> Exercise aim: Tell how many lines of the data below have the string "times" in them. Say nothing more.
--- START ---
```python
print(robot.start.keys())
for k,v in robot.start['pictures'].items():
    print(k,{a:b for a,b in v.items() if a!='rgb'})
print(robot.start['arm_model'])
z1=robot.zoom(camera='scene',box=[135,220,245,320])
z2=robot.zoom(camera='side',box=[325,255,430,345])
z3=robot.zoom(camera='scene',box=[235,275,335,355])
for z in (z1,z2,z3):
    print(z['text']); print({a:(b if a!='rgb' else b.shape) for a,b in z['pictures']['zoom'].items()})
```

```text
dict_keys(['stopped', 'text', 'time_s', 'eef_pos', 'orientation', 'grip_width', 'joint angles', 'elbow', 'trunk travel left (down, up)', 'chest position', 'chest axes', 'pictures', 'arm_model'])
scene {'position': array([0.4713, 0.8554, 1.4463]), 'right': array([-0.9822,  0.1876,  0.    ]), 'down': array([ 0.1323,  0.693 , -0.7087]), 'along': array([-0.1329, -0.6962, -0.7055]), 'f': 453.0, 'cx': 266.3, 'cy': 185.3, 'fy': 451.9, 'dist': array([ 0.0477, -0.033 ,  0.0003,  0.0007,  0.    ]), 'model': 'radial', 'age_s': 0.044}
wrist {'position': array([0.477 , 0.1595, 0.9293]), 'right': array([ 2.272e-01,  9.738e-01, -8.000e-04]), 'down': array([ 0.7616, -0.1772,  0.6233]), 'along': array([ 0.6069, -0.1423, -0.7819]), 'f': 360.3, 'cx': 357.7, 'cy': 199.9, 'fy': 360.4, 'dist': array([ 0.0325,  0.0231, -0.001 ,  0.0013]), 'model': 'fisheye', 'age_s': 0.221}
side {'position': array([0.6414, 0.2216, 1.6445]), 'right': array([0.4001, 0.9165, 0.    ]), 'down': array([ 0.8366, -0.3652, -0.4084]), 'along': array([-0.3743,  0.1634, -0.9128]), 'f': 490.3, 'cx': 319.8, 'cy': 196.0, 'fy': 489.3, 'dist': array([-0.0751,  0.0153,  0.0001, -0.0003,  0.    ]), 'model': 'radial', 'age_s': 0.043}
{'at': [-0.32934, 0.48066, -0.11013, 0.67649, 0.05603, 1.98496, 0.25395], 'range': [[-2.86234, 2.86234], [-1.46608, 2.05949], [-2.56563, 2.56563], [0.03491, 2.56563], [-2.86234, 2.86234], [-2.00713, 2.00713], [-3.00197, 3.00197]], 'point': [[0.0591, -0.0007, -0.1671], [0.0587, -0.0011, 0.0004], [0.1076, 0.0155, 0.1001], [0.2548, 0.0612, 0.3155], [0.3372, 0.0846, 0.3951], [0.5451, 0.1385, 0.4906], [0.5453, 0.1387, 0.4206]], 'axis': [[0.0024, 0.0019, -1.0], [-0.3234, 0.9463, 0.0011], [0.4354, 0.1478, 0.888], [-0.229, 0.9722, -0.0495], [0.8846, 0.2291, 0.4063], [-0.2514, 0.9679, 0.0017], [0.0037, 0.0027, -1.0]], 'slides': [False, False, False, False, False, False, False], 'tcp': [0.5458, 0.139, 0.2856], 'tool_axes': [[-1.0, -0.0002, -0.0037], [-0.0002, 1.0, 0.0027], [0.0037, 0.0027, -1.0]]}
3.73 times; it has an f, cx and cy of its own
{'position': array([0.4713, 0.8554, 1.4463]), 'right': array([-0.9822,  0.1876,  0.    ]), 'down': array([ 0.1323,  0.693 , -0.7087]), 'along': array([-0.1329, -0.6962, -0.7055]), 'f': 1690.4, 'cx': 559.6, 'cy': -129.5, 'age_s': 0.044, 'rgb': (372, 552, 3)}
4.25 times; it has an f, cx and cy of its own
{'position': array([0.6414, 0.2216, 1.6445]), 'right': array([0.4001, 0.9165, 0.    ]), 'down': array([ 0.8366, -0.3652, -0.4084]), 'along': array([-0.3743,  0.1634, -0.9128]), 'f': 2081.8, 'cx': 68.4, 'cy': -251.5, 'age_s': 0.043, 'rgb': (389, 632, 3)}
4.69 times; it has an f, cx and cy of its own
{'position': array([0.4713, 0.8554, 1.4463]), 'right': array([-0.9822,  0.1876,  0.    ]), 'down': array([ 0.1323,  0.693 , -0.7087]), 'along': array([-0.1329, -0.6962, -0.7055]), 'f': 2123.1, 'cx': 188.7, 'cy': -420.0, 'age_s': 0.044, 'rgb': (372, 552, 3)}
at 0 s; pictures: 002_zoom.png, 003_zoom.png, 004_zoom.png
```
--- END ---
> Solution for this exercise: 3